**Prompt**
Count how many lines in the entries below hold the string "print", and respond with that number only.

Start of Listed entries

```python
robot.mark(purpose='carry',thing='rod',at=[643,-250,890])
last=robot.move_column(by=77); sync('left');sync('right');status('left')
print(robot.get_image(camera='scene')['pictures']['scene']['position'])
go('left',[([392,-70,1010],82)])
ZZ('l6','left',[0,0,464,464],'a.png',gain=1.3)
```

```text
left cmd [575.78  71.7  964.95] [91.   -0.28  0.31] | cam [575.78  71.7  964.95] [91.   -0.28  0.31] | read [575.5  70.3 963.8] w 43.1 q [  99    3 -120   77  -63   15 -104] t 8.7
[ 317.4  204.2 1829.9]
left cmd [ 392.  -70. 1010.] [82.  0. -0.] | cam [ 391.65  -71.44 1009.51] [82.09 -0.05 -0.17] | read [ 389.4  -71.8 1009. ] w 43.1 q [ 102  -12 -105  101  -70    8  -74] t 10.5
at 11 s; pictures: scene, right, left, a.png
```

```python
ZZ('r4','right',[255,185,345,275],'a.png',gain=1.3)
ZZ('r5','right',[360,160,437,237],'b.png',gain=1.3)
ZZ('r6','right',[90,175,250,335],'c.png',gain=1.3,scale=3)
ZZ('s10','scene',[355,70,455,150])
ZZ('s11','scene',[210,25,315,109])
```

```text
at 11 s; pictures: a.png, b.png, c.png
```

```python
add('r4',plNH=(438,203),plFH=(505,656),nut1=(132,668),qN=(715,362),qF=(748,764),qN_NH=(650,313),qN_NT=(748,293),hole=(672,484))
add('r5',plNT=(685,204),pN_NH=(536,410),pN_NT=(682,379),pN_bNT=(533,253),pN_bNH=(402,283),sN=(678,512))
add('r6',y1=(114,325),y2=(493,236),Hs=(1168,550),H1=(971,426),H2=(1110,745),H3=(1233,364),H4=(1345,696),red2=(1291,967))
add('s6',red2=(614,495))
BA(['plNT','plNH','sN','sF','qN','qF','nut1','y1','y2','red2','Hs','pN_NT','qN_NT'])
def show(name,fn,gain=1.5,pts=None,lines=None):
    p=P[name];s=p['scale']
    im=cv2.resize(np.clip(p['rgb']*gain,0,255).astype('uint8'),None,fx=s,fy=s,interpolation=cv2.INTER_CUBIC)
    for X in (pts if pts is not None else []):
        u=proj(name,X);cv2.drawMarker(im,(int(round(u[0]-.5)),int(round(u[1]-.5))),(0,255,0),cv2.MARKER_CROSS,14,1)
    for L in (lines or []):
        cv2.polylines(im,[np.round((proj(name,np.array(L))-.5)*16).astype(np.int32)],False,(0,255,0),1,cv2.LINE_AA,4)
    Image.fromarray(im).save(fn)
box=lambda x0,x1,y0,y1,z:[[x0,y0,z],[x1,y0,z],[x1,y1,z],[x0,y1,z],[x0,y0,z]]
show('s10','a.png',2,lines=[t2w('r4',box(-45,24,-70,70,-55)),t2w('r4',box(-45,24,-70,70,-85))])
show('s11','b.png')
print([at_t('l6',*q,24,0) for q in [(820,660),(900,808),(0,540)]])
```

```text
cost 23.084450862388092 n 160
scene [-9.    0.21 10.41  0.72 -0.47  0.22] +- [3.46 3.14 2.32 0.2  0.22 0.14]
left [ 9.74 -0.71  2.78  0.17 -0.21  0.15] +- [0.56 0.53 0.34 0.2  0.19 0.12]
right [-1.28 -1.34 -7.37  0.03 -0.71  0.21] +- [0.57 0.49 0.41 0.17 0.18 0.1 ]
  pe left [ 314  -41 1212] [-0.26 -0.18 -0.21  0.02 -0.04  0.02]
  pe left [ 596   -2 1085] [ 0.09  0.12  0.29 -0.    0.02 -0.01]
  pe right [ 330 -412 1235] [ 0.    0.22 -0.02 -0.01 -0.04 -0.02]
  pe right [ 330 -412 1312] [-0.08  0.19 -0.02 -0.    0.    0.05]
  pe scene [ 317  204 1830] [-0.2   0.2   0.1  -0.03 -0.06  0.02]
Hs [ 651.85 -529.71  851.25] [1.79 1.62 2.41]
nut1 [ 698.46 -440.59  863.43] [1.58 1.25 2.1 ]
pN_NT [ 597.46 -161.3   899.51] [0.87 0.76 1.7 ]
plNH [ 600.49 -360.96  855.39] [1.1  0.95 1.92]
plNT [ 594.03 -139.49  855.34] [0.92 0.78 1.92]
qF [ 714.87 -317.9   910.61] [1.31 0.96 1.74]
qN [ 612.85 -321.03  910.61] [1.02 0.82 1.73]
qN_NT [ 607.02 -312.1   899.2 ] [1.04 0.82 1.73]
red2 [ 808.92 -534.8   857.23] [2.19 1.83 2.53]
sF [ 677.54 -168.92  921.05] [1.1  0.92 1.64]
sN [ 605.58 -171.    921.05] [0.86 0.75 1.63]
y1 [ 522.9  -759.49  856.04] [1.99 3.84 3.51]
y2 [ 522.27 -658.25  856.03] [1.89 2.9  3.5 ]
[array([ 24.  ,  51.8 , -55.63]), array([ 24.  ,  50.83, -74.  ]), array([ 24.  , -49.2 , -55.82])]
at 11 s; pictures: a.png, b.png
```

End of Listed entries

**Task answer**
2